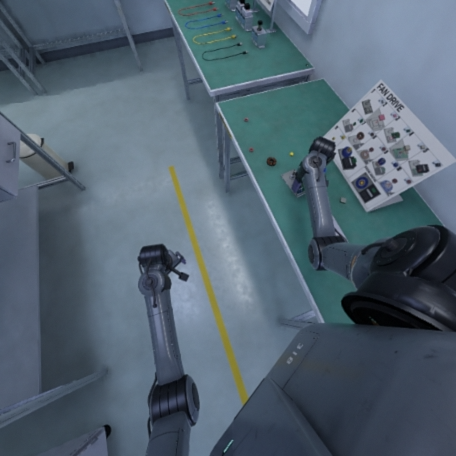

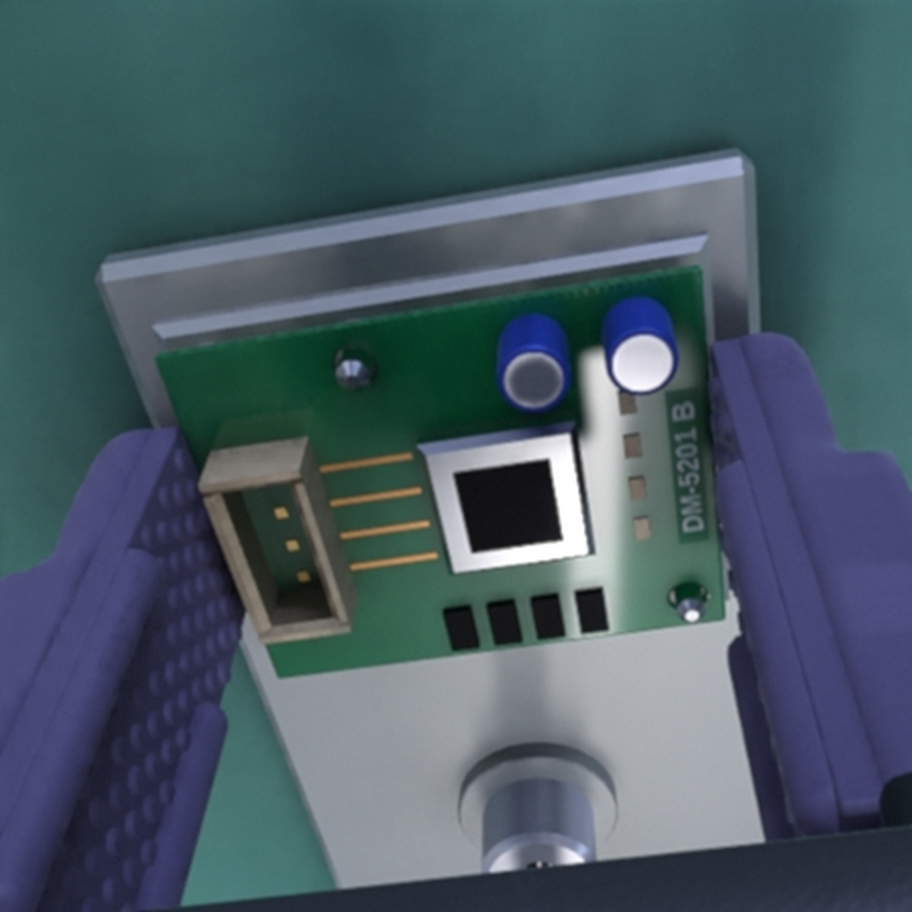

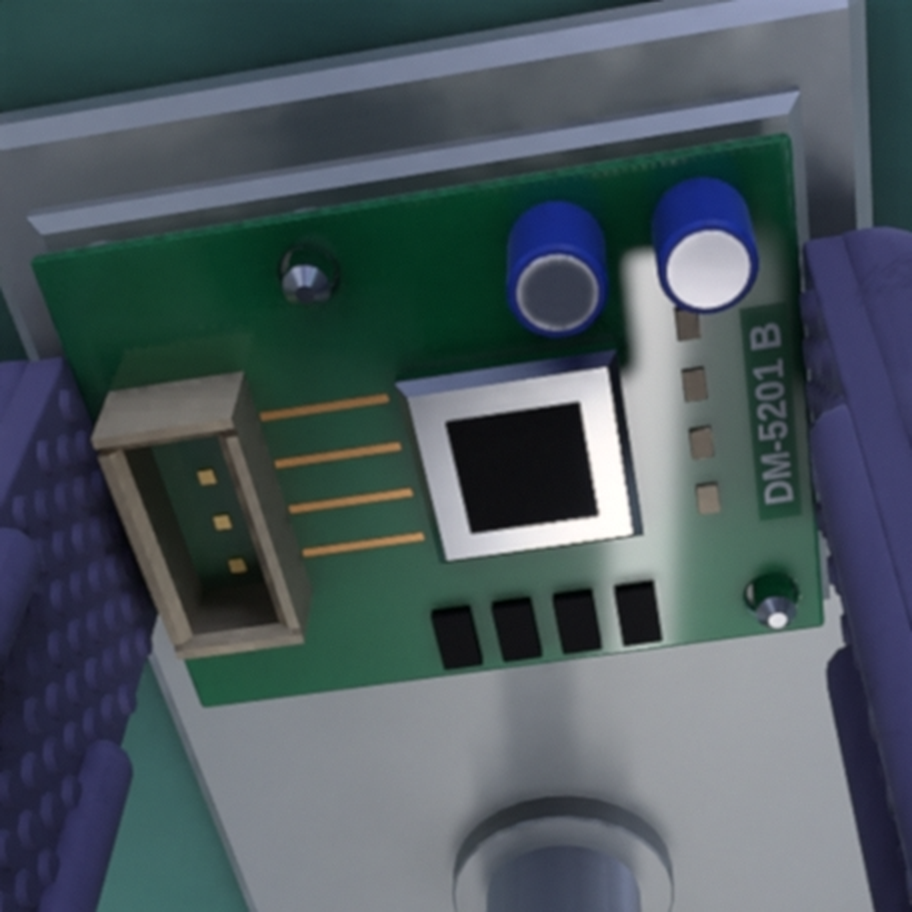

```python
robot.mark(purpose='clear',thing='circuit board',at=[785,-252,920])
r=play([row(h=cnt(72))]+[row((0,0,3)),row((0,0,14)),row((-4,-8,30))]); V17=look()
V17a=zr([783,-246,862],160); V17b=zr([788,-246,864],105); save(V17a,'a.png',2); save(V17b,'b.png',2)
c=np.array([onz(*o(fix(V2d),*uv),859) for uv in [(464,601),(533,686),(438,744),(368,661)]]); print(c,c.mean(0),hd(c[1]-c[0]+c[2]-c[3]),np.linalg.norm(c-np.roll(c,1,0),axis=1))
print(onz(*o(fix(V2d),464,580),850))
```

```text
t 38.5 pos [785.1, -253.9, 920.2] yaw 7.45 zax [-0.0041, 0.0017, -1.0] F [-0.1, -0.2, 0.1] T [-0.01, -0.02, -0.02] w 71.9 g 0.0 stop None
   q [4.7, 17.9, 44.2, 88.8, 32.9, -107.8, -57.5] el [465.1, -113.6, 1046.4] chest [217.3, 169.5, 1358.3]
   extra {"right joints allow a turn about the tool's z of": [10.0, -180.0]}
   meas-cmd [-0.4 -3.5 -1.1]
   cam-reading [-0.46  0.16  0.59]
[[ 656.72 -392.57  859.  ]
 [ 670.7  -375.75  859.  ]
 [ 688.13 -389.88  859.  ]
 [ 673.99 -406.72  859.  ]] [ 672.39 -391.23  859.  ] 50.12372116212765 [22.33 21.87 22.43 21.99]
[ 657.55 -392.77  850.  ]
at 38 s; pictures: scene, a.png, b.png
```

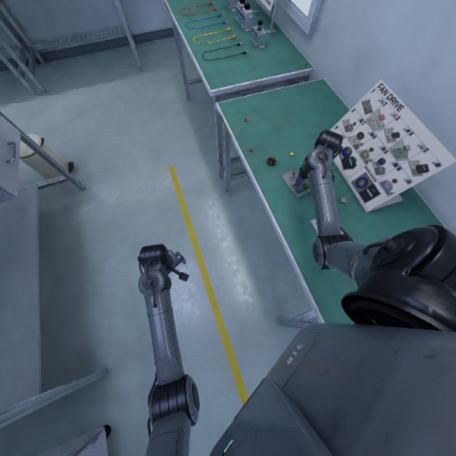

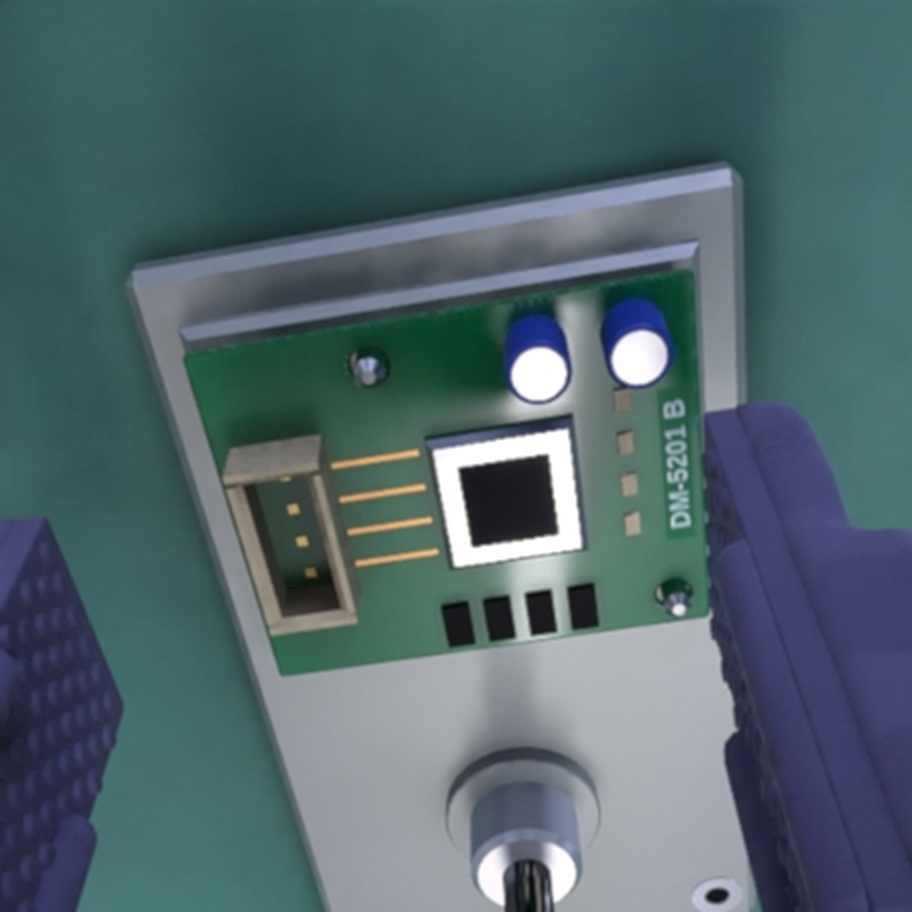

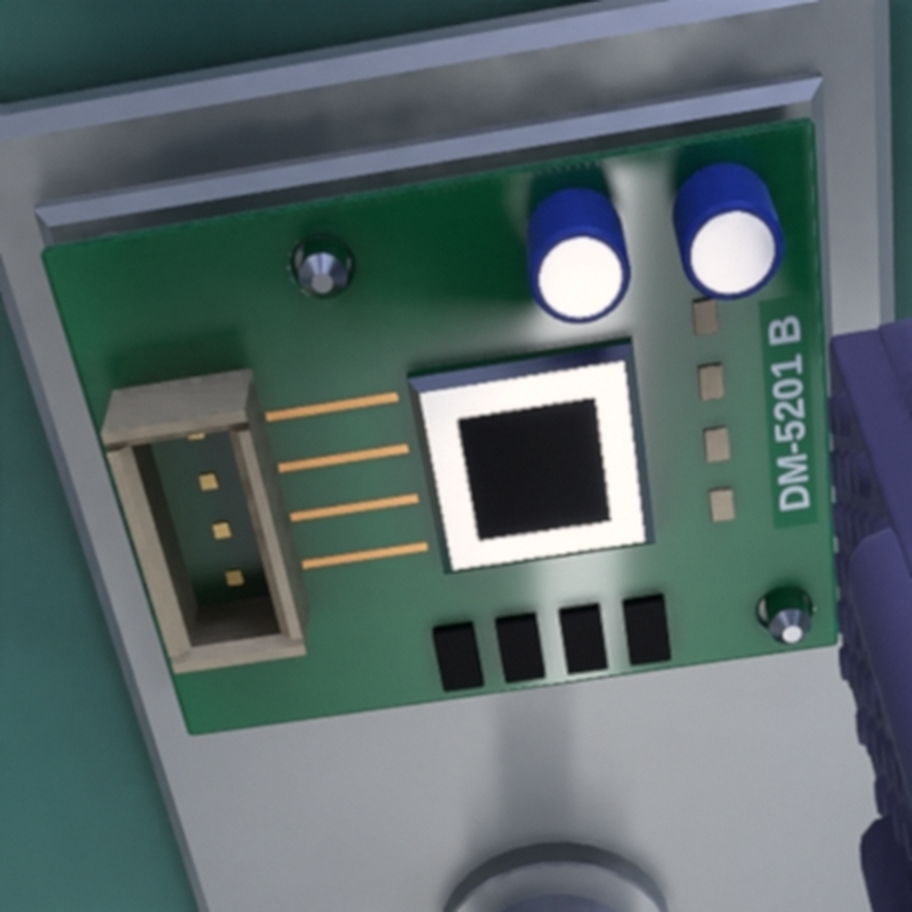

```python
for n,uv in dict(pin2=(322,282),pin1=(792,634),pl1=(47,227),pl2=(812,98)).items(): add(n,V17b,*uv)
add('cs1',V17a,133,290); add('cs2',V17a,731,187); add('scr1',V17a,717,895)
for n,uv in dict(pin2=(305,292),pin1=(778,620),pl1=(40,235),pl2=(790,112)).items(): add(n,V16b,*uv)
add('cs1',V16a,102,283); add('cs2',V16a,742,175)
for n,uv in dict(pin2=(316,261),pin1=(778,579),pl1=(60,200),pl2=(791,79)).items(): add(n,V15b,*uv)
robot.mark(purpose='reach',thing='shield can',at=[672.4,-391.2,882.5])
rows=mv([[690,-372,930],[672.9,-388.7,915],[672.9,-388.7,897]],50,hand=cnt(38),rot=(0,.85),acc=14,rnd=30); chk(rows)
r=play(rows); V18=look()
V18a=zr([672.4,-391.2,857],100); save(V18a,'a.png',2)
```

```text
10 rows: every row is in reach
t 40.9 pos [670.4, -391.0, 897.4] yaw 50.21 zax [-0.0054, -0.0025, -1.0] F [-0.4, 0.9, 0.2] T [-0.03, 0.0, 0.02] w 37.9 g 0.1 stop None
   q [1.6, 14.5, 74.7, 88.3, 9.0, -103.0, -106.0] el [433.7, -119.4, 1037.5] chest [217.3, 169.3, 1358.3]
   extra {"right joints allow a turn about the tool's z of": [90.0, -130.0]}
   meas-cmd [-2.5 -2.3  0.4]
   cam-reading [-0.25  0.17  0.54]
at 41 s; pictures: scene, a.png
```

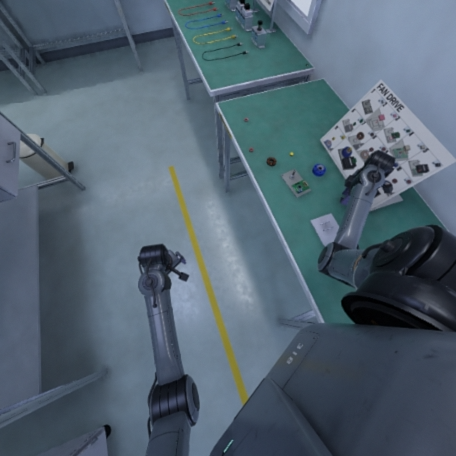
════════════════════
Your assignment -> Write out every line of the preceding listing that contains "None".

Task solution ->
t 38.5 pos [785.1, -253.9, 920.2] yaw 7.45 zax [-0.0041, 0.0017, -1.0] F [-0.1, -0.2, 0.1] T [-0.01, -0.02, -0.02] w 71.9 g 0.0 stop None
t 40.9 pos [670.4, -391.0, 897.4] yaw 50.21 zax [-0.0054, -0.0025, -1.0] F [-0.4, 0.9, 0.2] T [-0.03, 0.0, 0.02] w 37.9 g 0.1 stop None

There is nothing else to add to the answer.